Красное колесо. Узел IV Апрель Семнадцатого
Шрифт:
Житомир, 4 мая. Во время облавы задержано свыше тысячи дезертиров, обнаружены огромные запасы денатурата и 20 тысяч рублей золотыми монетами.
Пермь. Совет рабочих депутатов закрыл безпартийный «Вестник Пермского края» за перепечатку иронической заметки из столичного юмористического журнала.
Цинизм военнопленных. Феодосия, 1 мая. Снялась с работ часть военнопленных и предъявила ряд требований, среди них: требуют женщин для сожительства.
Симферополь, 2 мая. Ввиду усиленных слухов о предстоящем приезде в Евпаторию Ленина, ИК СРСД Евпатории постановил: признать в принципе приезд Ленина
ЧЕСТВОВАНИЕ МИЛЮКОВА. 4 мая в зале городской думы состоялся вечер памяти Герцена. С речами выступили академик Котляревский, проф. Кареев, Вера Фигнер. По желанию массы публики, переполнившей зал, – Родичев по телефону пригласил приехать П. Н. Милюкова.
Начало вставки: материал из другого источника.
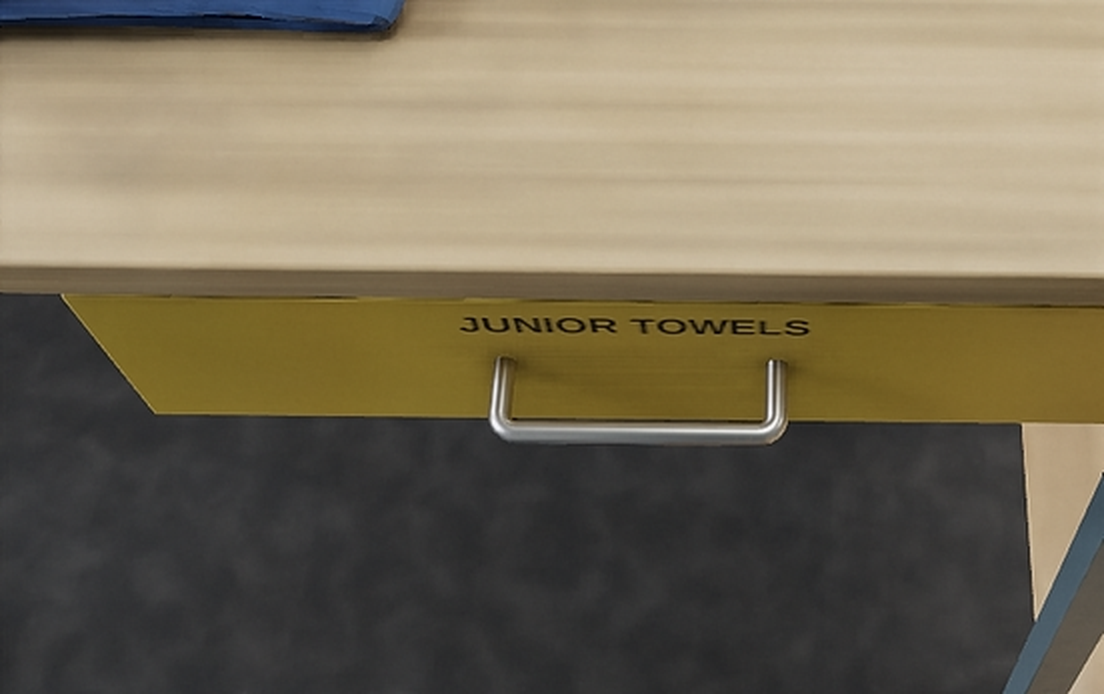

Как только он появился в зале – ему была устроена грандиозная овация, продолжавшаяся около получаса. Все присутствующие как один человек встали с мест. Дамы засыпали бывшего министра иностранных дел цветами. К нему тянутся сотни рук, машут платками, и он был пронесен на руках через весь зал. После этого П.Н. Милюков произнёс речь об идеалах Герцена, осуществлённых текущим моментом.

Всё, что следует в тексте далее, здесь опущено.